Als Seelsorgerin bei den Caritas-­Werkstätten kümmere ich mich um Menschen mit geistiger Behinderung und mit psychischen Erkrankungen. Sie möchte ich unterstützen, ihnen Teilhabe ermöglichen und ihnen Lebens- und Glaubenshilfe geben. Seit dem 1. ­April bin ich zudem als Diözesanbeauftragte für Seelsorge für und mit Menschen mit Behinderung für das gesamte Erzbistum Paderborn zuständig. Ziel dieser Tätigkeit ist die gesellschaftliche Bewusstseinsbildung, indem wir Menschen gezielt dafür sensibilisieren, dass es Menschen mit Einschränkungen gibt. Es wird zwar einiges innerhalb unserer Gesellschaft für Menschen mit Behinderungen getan, doch leider werden sie noch zu häufig übersehen, auch von unserer Kirche.

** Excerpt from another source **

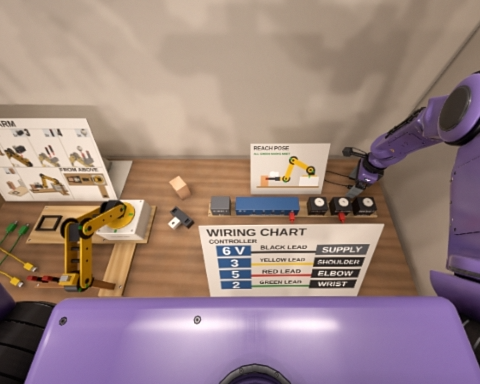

„OutInChurch-­Kampagne“ zeigt viele fühlen sich nicht eingeladen

Einer meiner Träume ist daher, ein Pontifikal­amt zu Libori zu erleben, das in leichter Sprache und mit einem Gebärdendolmetscher gefeiert wird. Niemand in unserer Kirche sollte sich ausgegrenzt fühlen. Jeder Mensch sollte sich willkommen fühlen, und damit meine ich nicht nur Menschen mit einer Behinderung. Gerade die „OutInChurch-­Kampagne“ hat deutlich gemacht, dass es viele Menschen in der Kirche und auch außerhalb der Kirche gibt, die zwar einen Draht zur Spiritualität haben, aber sich eben nicht eingeladen fühlen. Viele von ihnen fühlen sich sogar dazu gedrängt, sich verstecken zu müssen. Ich glaube, diese Gruppe ist wesentlich größer als wir uns denken.

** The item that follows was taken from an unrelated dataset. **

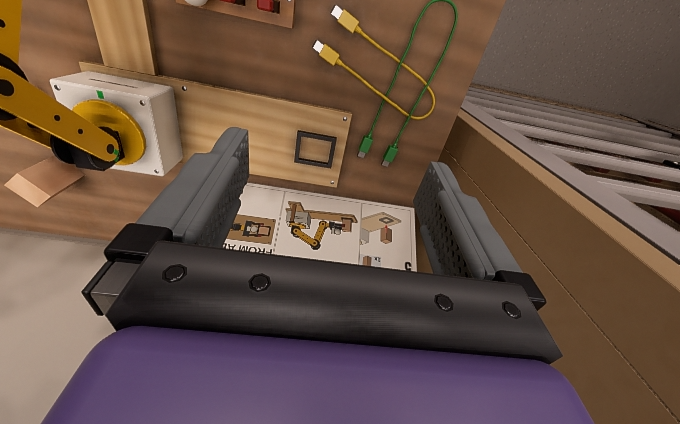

Wir müssen auf diese Menschen zugehen. Und dazu brauchen wir unter anderem eine andere Sprache, denn mit dem Kirchenwording ziehen wir keine Maus mehr hinter dem Ofen vor. Wir brauchen eine Sprache, die niemanden ausgrenzt. Und wir brauchen eine Sprache, die die Glaubens­inhalte in unsere Zeit übersetzt, sodass sich die Menschen von den Inhalten unseres Glaubens wieder angesprochen fühlen. Und mit Blick auf Menschen mit einer Behinderung brauchen wir auch eine einfachere Sprache. In meiner täglichen Arbeit versuche ich daher in Bildern zu sprechen, so wie auch Jesus in Bildern und Gleichnissen gesprochen hat, damit die Menschen es verstehen. Auch das Alte Testament ist voll von Bildern.

Glaube und Leben sollen Spaß machen

Die Sprache ist zugleich ein wichtiger Ansatz, den Menschen gegenüber Wertschätzung zum Ausdruck zu bringen und ihnen zu zeigen, dass sie wichtig sind und jemand für sie da ist. Daher versuche ich in meinem Handeln zwei Konzeptsätze zu berücksichtigen: Zum einen „Was willst du, dass ich dir tun soll?“ und zum anderen „Wir sind nicht Herren eures Glaubens, sondern Diener zu eurer Freude“. Das Wort Freude jedoch verwende ich nur selten, denn es hat in Kirchenkreisen etwas Überhöhtes. Ich sage lieber Spaß. Denn das Leben soll Spaß machen und der Glaube auch. Und genau das wünsche ich mir für jeden.

Zur Person

Anja Fecke (59) ist Religions- und Sozialpädagogin mit dem Abschluss Master of Arts „Theologische Bildung“. Sie arbeitet als Seelsorgerin bei den Caritas-­Werkstätten (CWW). Seit dem 1. ­April ist sie zudem als Diözesanbeauftragte für Seelsorge für und mit Menschen mit Behinderung im Erzbistum Paderborn tätig. Das Bild zeigt sie mit ihrer Hündin und „Kollegin“ Emma.